The Board of Directors and its committees meet in person approximately six times a year, including one
meeting that is dedicated specifically to strategic planning, and regular updates are given to the Board of
Directors on all Company risks. At each of these meetings, our President and Chief Executive Officer; principal
financial officer; and General Counsel are asked to report to the Board and, when appropriate, specific
committees. Additionally, other members of management and employees are requested to attend meetings and
present information, including those responsible for our Internal Audit, Environmental Audit, Business Ethics
and Compliance, Human Resources, Government Affairs, Risk Management, Safety and Accounting functions.
One of the purposes of these presentations is to provide direct communication between members of the Board
and members of management; the presentations provide members of the Board with the information necessary to
understand the risk profile of the Company, including information regarding the specific risk environment,
exposures affecting the Company’s operations and the Company’s plans to address such risks. In addition to
information regarding general updates to the Company’s operational and financial condition, management
reports to the Board on a number of specific issues meant to inform the Board about the Company’s outlook and
forecasts, and any impediments to meeting those or its pre-defined strategies generally. These direct
communications between management and the Board of Directors allow the Board to assess management’s
evaluation and management of the risks of the Company.

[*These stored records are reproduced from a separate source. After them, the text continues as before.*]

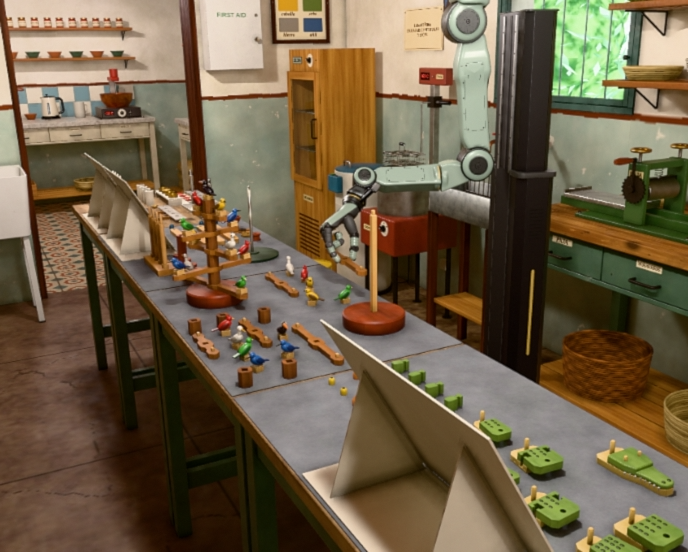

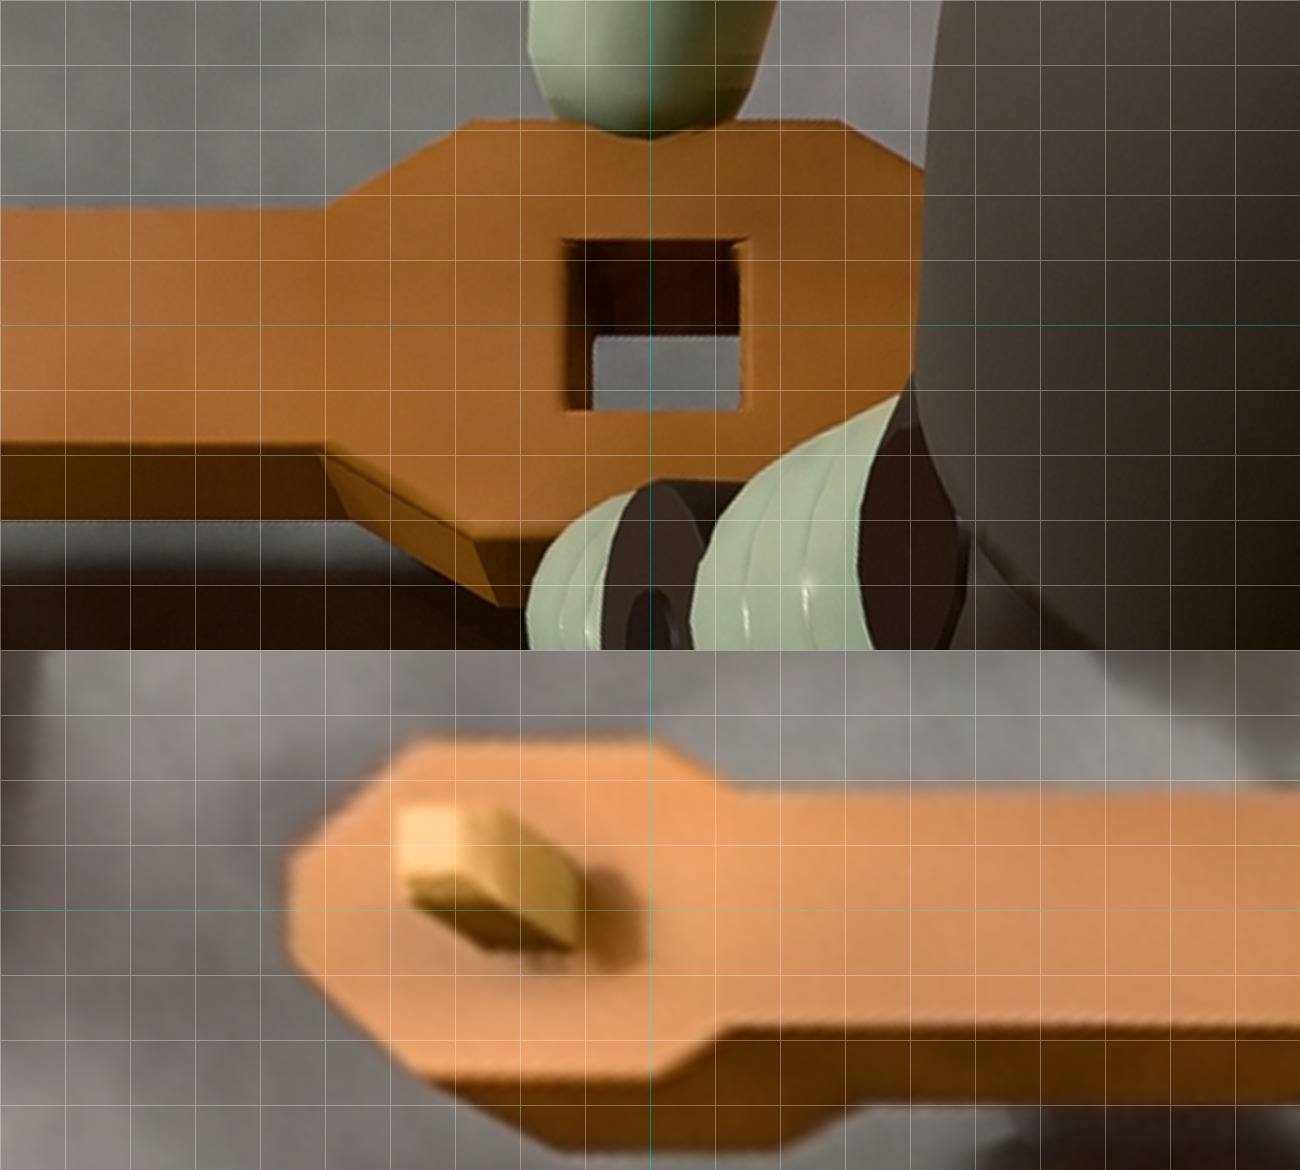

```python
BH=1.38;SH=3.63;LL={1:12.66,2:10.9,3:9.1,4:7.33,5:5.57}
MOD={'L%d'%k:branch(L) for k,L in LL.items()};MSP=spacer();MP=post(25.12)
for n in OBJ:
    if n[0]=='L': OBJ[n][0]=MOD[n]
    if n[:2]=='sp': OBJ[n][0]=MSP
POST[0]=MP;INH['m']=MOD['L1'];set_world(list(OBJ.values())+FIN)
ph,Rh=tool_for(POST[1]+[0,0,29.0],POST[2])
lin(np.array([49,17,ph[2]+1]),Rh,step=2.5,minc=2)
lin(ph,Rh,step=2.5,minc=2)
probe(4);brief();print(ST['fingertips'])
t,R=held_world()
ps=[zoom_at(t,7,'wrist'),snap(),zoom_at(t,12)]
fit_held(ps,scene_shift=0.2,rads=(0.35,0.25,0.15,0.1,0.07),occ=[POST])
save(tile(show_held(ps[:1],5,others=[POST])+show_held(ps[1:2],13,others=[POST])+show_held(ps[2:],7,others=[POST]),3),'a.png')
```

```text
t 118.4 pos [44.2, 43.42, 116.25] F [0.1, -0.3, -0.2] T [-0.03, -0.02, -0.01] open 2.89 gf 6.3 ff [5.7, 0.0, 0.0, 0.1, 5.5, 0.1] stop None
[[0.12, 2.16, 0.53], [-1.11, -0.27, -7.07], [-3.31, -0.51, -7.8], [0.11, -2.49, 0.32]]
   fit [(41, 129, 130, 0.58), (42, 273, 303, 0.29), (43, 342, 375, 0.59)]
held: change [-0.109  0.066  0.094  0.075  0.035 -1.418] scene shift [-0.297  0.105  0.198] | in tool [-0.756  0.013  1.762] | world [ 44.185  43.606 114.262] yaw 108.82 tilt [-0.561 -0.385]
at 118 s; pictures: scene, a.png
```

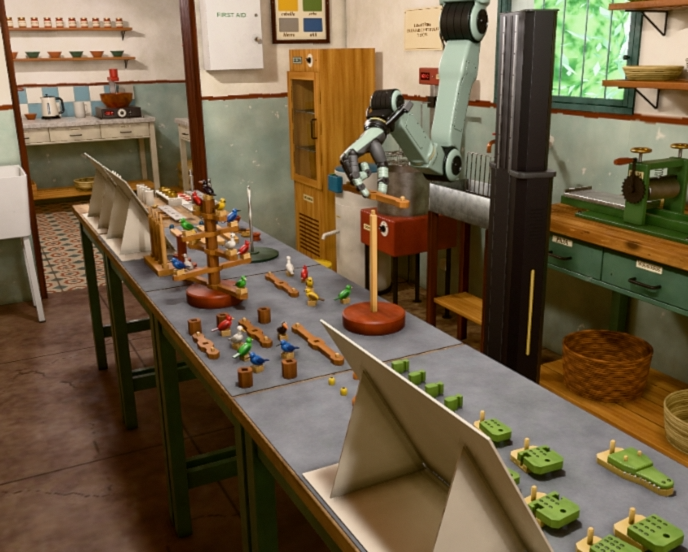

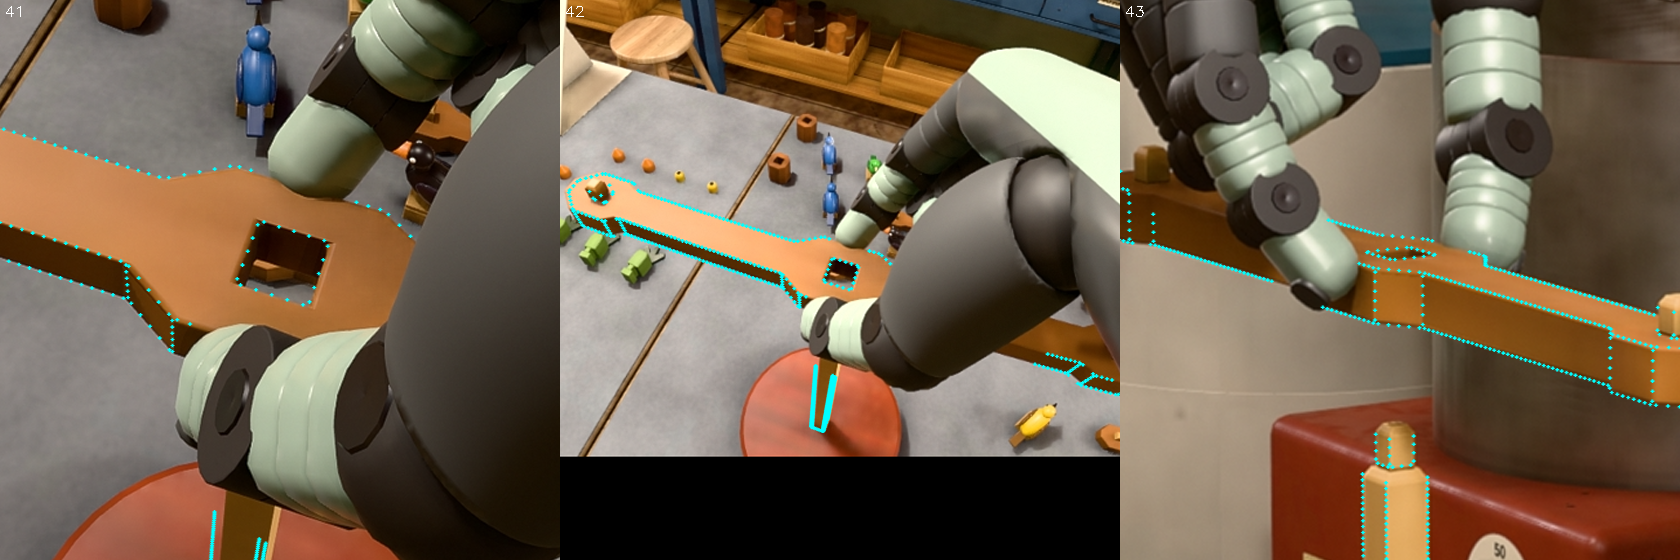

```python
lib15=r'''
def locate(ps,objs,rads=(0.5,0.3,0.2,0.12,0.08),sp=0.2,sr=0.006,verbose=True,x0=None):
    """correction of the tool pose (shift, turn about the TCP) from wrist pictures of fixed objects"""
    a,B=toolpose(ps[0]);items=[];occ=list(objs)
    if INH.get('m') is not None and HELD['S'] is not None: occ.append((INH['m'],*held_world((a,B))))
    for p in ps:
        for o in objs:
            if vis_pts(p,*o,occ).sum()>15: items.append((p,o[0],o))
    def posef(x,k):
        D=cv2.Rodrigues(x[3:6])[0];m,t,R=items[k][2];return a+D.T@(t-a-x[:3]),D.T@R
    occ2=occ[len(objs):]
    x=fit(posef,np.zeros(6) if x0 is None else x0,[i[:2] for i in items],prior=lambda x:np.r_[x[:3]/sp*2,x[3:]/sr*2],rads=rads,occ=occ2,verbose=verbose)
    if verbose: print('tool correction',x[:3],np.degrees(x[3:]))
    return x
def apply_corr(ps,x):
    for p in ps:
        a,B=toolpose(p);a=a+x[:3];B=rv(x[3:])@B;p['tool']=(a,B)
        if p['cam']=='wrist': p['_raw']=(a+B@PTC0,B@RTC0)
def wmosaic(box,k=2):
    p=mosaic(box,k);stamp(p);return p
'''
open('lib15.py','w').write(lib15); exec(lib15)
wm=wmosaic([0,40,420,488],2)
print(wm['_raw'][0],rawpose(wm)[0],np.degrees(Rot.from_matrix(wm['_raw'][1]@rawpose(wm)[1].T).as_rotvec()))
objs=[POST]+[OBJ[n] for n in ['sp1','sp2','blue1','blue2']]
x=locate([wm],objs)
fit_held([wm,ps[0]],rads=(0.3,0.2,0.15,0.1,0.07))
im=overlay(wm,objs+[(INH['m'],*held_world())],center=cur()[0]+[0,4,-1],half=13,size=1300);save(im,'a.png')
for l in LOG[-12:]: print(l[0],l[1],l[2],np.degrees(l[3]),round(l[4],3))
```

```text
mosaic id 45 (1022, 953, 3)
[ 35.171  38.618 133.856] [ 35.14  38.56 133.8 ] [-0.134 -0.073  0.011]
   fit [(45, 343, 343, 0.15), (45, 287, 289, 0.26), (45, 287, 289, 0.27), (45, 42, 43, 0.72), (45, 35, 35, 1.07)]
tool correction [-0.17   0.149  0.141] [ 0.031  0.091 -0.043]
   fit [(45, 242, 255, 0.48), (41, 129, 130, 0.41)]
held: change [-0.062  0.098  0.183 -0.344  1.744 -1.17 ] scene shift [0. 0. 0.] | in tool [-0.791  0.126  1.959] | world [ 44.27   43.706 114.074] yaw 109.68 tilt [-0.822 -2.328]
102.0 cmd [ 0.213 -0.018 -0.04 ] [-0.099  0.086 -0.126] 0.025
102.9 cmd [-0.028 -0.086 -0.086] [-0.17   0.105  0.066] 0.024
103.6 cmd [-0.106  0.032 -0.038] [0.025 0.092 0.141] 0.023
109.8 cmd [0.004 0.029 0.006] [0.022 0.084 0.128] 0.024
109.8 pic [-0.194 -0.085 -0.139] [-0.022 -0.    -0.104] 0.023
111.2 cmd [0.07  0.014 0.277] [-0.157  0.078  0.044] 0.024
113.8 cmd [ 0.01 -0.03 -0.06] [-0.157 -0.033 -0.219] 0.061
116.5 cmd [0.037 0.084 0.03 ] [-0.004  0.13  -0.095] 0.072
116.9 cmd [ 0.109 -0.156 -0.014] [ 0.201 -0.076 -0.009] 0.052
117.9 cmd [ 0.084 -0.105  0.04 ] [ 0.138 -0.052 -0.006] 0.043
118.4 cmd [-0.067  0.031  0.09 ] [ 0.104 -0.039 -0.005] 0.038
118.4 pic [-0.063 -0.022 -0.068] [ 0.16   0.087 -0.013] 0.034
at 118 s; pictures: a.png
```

Management is encouraged to communicate with the Board of Directors with respect to extraordinary risk
issues or developments that may require more immediate attention between regularly scheduled Board meetings.
Mr. Reum, as Non-Executive Chairman, facilitates communications with the Board of Directors as a whole and is
integral in initiating the frank, candid discussions among the independent Board members necessary to ensure
management is adequately evaluating and managing the Company’s risks. These intra-Board communications are
essential in its oversight function. Additionally, all members of the Board are invited to attend all committee
meetings, regardless of whether the individual sits on the specific committee, and committee chairs report to the
full Board. These practices ensure that all issues affecting the Company are considered in relation to each other
and by doing so, risks that affect one aspect of our Company can be taken into consideration when considering
other risks.
In addition, the Audit Committee is responsible for ensuring that an effective risk assessment process is in
place, and quarterly reports are made to the Audit Committee on all financial and compliance risks in accordance
with New York Stock Exchange requirements.
Independence of Board Members
The Board of Directors has determined that each of the following eight non-employee director candidates is
independent in accordance with the New York Stock Exchange listing standards:
Bradbury H. Anderson
Pastora San Juan Cafferty
Frank M. Clark, Jr.
Patrick W. Gross
John C. Pope
W. Robert Reum
Steven G. Rothmeier
Thomas H. Weidemeyer
Mr. Steiner is an employee of the Company and, as such, is not considered an “independent” director.